What are some of your best practices or rules you try to follow on each job? 
Tattersall: When you are on a show, you spend more time with your crew than you do with your family at home, so you better be sure it’s a pleasant environment. I believe in kindness on-set; I get excited to see people grow into their shoes and develop their talents, but if I had to choose one thing, I would say kindness.

Miller: Yes, I agree. I aim to treat everyone with respect. I don’t believe in yelling at anyone on-set.

Grace and Frankie

Explain your ideal collaboration with the director or showrunner when starting a new project. 
Tattersall: I love the collaborative relationship with a director. I always, without a pause, keep my eyes open for special shots that a director might not notice, even if he or she has thoroughly done the homework. If I can pull a shot out of nowhere that is fun and will help the edit, it makes me very pleased.

And I never get offended if a director decides not to entertain an idea of mine. It’s a delicate balance running an idea up to the showrunners without running it by the director first because they could feel that their DP is being too pushy. Sometimes ideas can be run up the flagpole during a production meeting rather than in the heat of battle, when you are shooting and time is very precious.
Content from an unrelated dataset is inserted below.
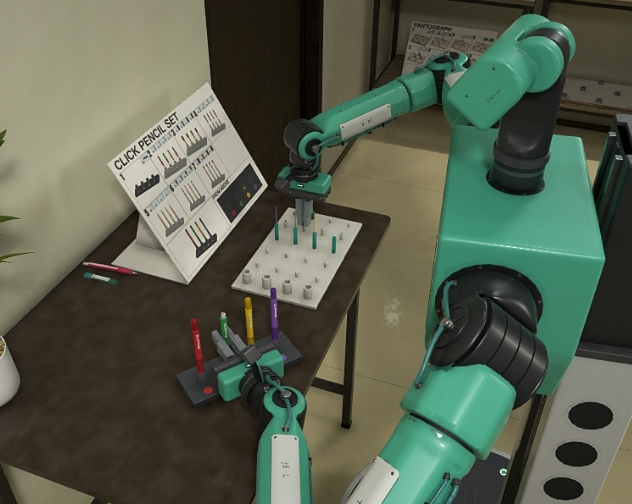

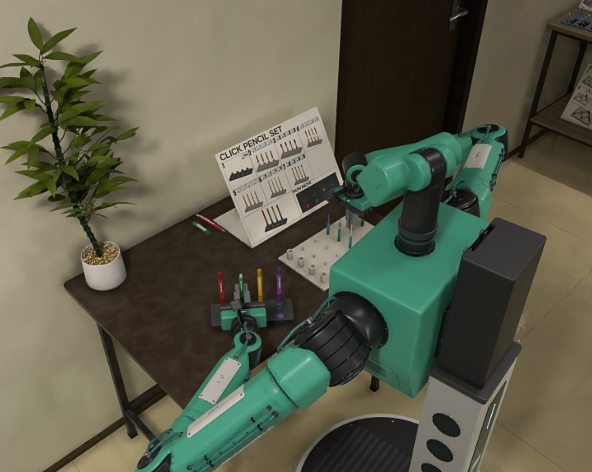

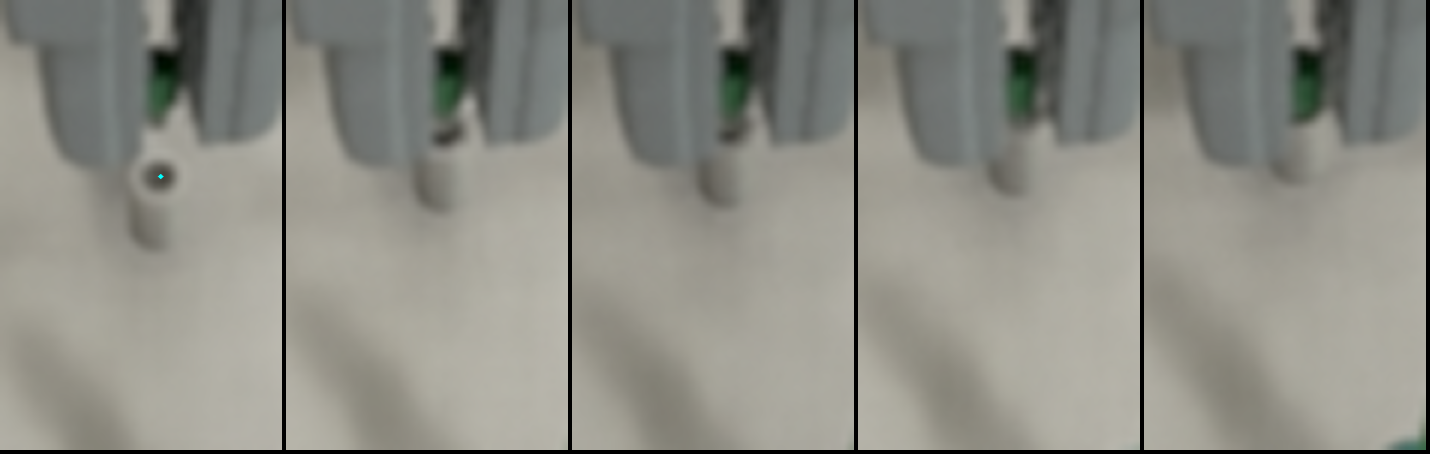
Miller: An ideal collaborative relationship for me would be to work with a director or a showrunner who has an idea for a new project that exists in a whole new world. The director would have a strong grasp on this world but would still have some details that need to be discovered. I think the discovery process is a fun thing to go through together with a director and can inform so much about how a project should look.

What’s your go-to gear (camera, lens, mount/accessories) – things you can’t live without? 
Tattersall: Just one thing: a great sensor that allows me to feel that I am not losing something by not shooting film.

Miller: I’m a huge fan of using an optical director’s finder. I still use a viewfinder app when necessary, but looking with your eye through the actual lens is an important part of the ritual for me. I also think it helps connect the director to the shot early in the process.


Randi Altman is the founder and editor-in-chief of postPerspective. She has been covering production and post production for 25 years.